Forget the Splits Focus on Mobility and Strength.

 
 

It’s heartening to see that ‘Scientists are questioning whether stretching is as essential as we think”.

Since studying Professor Stuart Mc Gill’s work on Low Back Disorders, I have changed my approach to exercise. I used to be a fan of yoga for all. However, I have come to see how a personally appropriate mix of mobility and stability supported by a strong muscular system and an understanding of how our bodies are designed to move, stand, carry, lift and pull, is essential. 

“There may be more efficient ways to improve flexibility than pulling yourself into awkward positions. And for people with little time to exercise, ditching the stretches could free up time for something more effective.”

As Nuzzo says, “resistance training, you will not only improve your flexibility, but you will also improve your muscle strength and power and muscle endurance, maybe even improve cardiovascular-related outcomes so you get more bang for your buck”.

Enjoy the full article below.

Keep moving and stay strong

Ophelia

 

Is flexibility important? Why yoga may not be worth it.

Scientists are questioning whether stretching is as essential as we think.

There’s always that one person at the front of the yoga class. Leg behind her head, smiling serenely while you grunt and strain to reach your toes. Flexibility not only looks impressive, but it has long been held up as a vital ingredient of any fitness regimen. Ask anyone in a yoga class why they’re there and that will be a key goal.

But if we can’t touch our toes or contort our bodies into a convincing downward dog, should we be worried? Is flexibility really that important? And, crucially, is stretching the best way to achieve it? It turns out that even among sports scientists there is little agreement.

First, the obvious part: stretching feels good.
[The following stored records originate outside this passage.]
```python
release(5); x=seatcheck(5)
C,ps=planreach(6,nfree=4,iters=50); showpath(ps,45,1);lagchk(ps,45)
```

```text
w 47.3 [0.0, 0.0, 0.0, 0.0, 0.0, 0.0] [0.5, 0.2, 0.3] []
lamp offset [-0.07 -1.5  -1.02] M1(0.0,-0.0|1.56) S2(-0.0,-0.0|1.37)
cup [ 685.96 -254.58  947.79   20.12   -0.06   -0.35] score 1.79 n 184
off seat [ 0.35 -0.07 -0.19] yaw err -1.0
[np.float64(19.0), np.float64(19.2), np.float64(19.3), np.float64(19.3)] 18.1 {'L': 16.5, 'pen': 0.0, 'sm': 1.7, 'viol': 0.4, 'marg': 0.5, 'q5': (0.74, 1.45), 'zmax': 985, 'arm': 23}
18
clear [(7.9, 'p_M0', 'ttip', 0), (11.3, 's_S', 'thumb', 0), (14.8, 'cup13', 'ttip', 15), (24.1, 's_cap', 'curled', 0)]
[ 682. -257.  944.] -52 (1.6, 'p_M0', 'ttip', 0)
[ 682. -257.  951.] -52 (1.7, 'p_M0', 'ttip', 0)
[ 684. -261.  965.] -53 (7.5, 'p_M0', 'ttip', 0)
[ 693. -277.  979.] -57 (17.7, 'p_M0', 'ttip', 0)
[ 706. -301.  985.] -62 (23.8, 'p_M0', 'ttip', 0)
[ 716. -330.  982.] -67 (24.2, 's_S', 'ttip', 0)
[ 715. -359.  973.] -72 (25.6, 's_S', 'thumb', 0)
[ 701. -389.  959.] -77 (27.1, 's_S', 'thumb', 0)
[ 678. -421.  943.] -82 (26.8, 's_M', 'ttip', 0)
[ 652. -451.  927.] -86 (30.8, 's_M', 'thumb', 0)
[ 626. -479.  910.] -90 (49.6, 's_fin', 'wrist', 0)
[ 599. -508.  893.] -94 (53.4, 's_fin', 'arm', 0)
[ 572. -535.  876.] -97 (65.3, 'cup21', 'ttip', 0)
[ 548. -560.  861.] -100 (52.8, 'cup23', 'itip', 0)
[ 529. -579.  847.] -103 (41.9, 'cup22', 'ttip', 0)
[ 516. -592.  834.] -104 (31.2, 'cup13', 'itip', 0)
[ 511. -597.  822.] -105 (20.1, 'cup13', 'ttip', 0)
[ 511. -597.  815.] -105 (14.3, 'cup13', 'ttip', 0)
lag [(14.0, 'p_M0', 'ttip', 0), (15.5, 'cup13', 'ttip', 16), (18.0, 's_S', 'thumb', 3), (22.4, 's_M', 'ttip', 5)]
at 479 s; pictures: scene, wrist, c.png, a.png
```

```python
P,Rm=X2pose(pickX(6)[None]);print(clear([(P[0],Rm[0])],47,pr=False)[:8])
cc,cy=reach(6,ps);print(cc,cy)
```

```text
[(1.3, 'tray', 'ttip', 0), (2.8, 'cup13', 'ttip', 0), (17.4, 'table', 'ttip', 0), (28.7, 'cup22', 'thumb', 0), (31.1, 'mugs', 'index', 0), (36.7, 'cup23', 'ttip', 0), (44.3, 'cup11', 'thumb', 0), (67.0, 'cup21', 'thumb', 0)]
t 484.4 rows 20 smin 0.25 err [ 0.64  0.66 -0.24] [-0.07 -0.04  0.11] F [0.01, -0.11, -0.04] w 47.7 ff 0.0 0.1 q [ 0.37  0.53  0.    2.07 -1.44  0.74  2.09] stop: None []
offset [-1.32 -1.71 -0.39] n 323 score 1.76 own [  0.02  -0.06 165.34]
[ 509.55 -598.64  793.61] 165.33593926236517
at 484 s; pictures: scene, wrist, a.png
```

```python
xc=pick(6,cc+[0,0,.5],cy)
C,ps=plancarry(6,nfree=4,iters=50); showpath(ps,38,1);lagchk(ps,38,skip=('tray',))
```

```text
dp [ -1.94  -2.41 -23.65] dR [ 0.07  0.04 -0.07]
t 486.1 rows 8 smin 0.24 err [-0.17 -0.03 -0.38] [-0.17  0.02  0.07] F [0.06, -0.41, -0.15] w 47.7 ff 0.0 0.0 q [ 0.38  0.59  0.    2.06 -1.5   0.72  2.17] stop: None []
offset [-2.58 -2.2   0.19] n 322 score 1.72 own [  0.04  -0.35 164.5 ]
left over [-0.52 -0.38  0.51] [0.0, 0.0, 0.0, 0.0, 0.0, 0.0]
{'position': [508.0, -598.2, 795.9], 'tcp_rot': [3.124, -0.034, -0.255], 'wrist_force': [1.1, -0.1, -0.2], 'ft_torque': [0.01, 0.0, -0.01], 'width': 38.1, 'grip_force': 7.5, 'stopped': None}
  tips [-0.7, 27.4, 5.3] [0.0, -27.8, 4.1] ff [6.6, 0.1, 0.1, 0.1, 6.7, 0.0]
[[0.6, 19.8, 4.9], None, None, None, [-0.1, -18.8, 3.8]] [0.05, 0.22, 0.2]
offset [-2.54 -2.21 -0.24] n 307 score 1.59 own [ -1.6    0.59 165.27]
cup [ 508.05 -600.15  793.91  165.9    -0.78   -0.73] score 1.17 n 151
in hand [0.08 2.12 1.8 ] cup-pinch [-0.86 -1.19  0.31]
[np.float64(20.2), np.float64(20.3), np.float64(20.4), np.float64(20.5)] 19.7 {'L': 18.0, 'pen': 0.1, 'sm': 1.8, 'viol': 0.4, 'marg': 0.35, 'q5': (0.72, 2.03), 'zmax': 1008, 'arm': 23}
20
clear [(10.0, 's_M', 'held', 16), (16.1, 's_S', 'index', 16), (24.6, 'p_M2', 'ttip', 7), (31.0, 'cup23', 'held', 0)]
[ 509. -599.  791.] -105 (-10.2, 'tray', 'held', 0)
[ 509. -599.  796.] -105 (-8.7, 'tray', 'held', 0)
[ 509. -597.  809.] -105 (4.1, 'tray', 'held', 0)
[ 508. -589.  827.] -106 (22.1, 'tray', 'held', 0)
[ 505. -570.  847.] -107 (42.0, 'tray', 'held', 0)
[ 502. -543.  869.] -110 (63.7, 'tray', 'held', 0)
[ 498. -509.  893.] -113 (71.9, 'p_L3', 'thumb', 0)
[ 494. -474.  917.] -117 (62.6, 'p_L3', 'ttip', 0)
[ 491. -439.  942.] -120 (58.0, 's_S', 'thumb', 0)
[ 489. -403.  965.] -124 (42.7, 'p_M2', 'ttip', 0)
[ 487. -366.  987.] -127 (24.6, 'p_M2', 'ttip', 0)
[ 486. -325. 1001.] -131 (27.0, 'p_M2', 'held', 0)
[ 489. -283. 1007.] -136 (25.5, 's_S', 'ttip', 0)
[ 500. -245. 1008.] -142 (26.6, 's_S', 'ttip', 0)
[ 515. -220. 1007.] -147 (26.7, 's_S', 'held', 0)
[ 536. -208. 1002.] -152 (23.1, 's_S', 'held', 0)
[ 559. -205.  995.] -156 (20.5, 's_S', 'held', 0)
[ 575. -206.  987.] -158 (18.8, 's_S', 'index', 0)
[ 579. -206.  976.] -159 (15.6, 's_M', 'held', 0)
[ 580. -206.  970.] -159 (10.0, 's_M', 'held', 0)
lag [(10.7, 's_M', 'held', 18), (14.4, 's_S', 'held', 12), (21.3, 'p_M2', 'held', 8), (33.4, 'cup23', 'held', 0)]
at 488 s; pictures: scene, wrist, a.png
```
We, and many other species of animals, spontaneously stretch after sitting or lying around for a while, a reflex called “pandiculation”, which is thought to wake up the body and prepare it for action. Remembering to stop and pandiculate every now and then is not only a good way to relieve tension, it can also prevent chronic pain such as the aches and pains you get from sitting at a keyboard all day.

“You can get elbow pain because there is always tension on the muscle,” says Markus Tilp, an exercise scientist at the University of Graz in Austria, “while the pectoralis muscle in the chest gets shorter because you always have your arms in front of you. Stretching these muscles helps.”

Tilp was among the first scientists to show exactly what happens to the muscles and other tissues when we pull ourselves into a stretch. Incredibly, this basic piece of information wasn’t understood until the mid to late 2000s. Using ultrasound, Tilp showed that when we stretch, “both the tendon and the muscle elongates by about 5 to 10 per cent depending on the muscle”.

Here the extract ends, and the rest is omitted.